Because of the inclusive nature of the library with its infinite possibilities, it is inevitable that some volumes contain what seems to be gibberish:

“It is pointless to observe that the best book in the numerous hexagons under my administration is entitled Combed Clap of Thunder; or that another is called The Plaster Cramp; and still another Axaxaxas Mlö.”

Some go crazy from despair over trying to understand and catalog the books of the library. Others take a leap of faith:

“I know of districts where the youth prostrate themselves before books and barbarously kiss the pages, though they do not know how to make out a single letter.”

He ends by observing:

“It is not illogical, I say, to think that the world is infinite. Those who judge it to be limited, postulate that in remote places the corridors and stairs and hexagons could inconceivably cease – a manifest absurdity. Those who imagined it to be limitless forget that the possible number of books is limited. I dare insinuate the following solution to this ancient problem: The Library is limitless and periodic. If an eternal voyager were to traverse it in any direction, he would find, after many centuries, that the same volumes are repeated in the same disorder (which, repeated, would constitute an order: Order itself). My solitude rejoices in this elegant hope.”
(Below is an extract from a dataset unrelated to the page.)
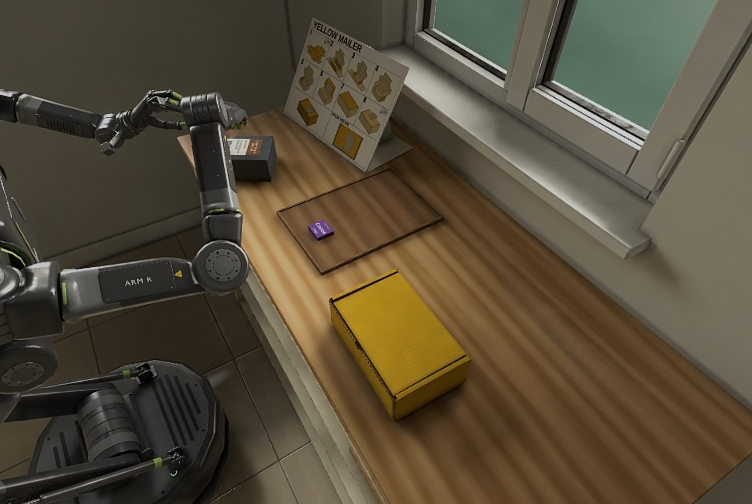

Jorge Luis Borges and The Library of Babel

What does it all mean?

In 1967, Borges told the French critic Georges Charbonnier that he had two ideas in mind when writing “The Library of Babel.” The first was an exploration of the idea that since the number of words in any given language is finite, their possible combinations — i.e., books — are finite also, and that therefore, in the near future, writers will no longer ask, “What book shall I write?” but, “Which book shall I write?” Thus, Borges is riffing on a mental mind game, or “thought experiment.”
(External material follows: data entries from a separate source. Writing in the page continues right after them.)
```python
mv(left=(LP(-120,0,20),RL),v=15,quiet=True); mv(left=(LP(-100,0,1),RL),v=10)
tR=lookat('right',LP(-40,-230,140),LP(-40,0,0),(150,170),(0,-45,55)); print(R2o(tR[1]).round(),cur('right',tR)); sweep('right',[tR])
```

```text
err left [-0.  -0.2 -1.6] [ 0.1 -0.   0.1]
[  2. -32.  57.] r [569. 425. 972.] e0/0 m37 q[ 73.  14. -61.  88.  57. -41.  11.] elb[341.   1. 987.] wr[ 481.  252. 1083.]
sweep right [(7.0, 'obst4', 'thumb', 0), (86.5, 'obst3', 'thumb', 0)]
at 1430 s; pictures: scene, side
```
Borges added that beyond this abstract idea, he was also expressing the angst of being lost in the universe, and of not being able to understand it. In other words, the limited knowledge of this infinite library by the narrator reflects Borges’s own uncertainty about Life, the Universe, and Everything. His fondest hope, as he says at the end, is that there is an order to it that might be discovered if there could be an “eternal voyager.”

red-book

Variations Ad Infinitum

Ironically, the spinoffs from this short story seem as infinite as Borges’ library. The story has spawned books, pictures, and endless analogies to the Internet. Some of the better known examples include Umberto Eco’s The Name of the Rose (featuring a monk named Jorge of Burgos who heads a great labyrinthine library in a monastery); The Unimaginable Mathematics of Borges’ Library of Babel by Mathematics Professor William Goldbloom Bloch, which analyzes the mathematical ideas embedded within the author’s story–from combinatorics to information theory; Darwin’s Dangerous Idea by Daniel C. Dennett (in which Dennett employs an intellectual model he calls “the Library of Mendel”); and many articles having titles similar to: “Is Google Building a Library of Babel?” by Anne O’Sullivan (available on the Internet, here).

One reason the story has begotten so many progeny is the incredible richness in meanings and allusions of every sentence. I note one sentence though, that I have not seen oft quoted or replicated, but I enjoyed it so much I think I intend to use it. After reading this story, I will forever say, instead of “I’m going to the bathroom,” “I’m off to satisfy my fecal necessities.”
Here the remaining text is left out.